Brian Vickers overcame a slow start to move into the middle of the pack for Team Red Bull, but his numbers weren't far enough off the leaders to panic.
"As a whole, everyone in the Toyota camp has to be pretty pleased with what we've seen," Jarrett said. "The engines have been very good and to be quite honest that was a concern of mine, obviously, coming from where I came from."
Jarrett left Robert Yates Racing, whose engine power was among the elite in NASCAR. Knowing how much RYR and other organizations spent on developing restrictor-plate engines for Daytona he wondered how far behind Toyota might be.
"But I was very pleased the first time that I went on the track with what I saw in regards to the engine, so we've been very good," he said.

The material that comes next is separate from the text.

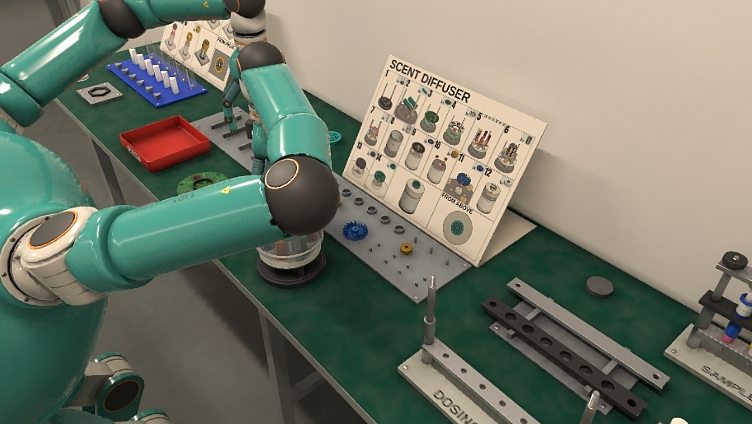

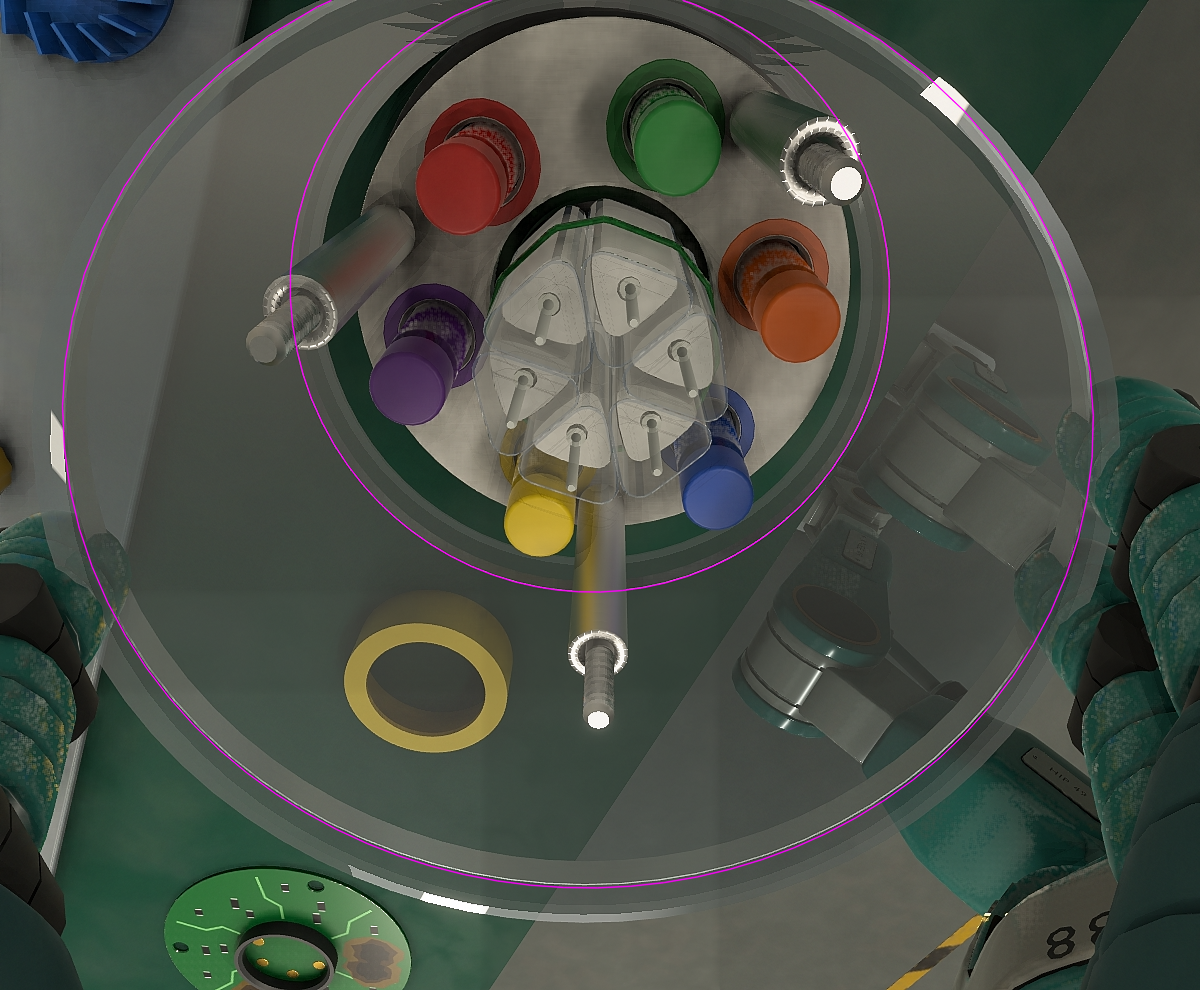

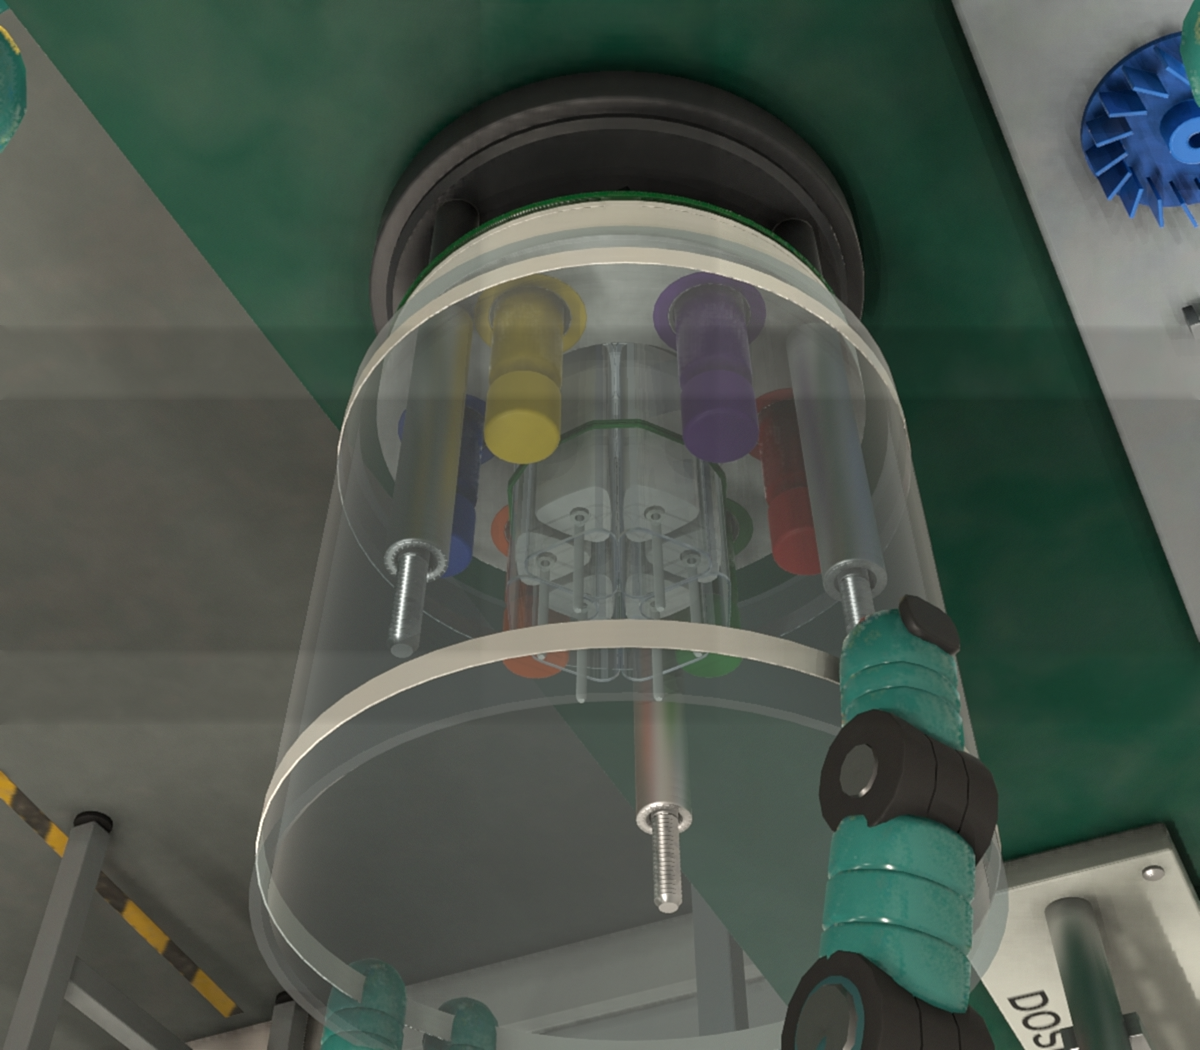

The past four days was as much about learning to work together as it was about gaining speed for the Toyota teams.
"Especially for the 44 team," said crew chief Matt Borland, who left Penske Racing South to run Jarrett's team. "This is our first test we've been to. We're trying to get all the bugs worked out."
That's one reason some of the Toyota teams hung around for the Thursday morning session, a makeup for Monday afternoon's rainout, while other manufacturers left on Wednesday.
"We're going to take advantage of every minute that we've got," said Doug Richert, who left Roush Racing to become Vickers' crew chief.
Vickers spent much of testing with a qualifying setup, understanding the only way to guarantee a spot in the Daytona 500 is to be one of the two fastest cars in qualifying. The rest of the field is set by the order of finish in the 150-mile qualifying races.
Vickers, who came to Team Red Bull from Hendrick Motorsports, said it's unfair to assume Toyota will struggle from the outset.
"There is going to be some learning curves," he said. "When you saw Dodge come back into the sport it was a learning curve for them, but they won a race that first year and sat on a pole down here I believe.
"I don't think struggles is going to be the right word at all."
Vickers' former teammate, reigning Cup champion Jimmie Johnson, expects Toyota to be a threat in Cup just as it already is in the Craftsman Truck Series.
Toyota began racing trucks in 2004 and this past season claimed the top six positions, winning the title with Todd Bodine.
"I definitely feel that they are going to be up there fighting for wins and a championship, but it just might take them a little time is all," he said.
Bobby Labonte said the concern isn't so much Toyota coming into the sport as it is seven new cars vying for a spot in the top 35 guaranteed a position in the field.
"That puts people out of the show on Sunday," said Labonte, whose Petty Enterprises teammate Kyle Petty barely slipped into the top 35 at the end of last season. "It's a competition thing, and it's going to get harder and harder."
At least for now, the competition between the Toyota teams isn't what it is between teams within other manufacturers. The engineers and crew chiefs at MWR, Bill Davis Racing and Team Red Bull have an open door policy when it comes to sharing information.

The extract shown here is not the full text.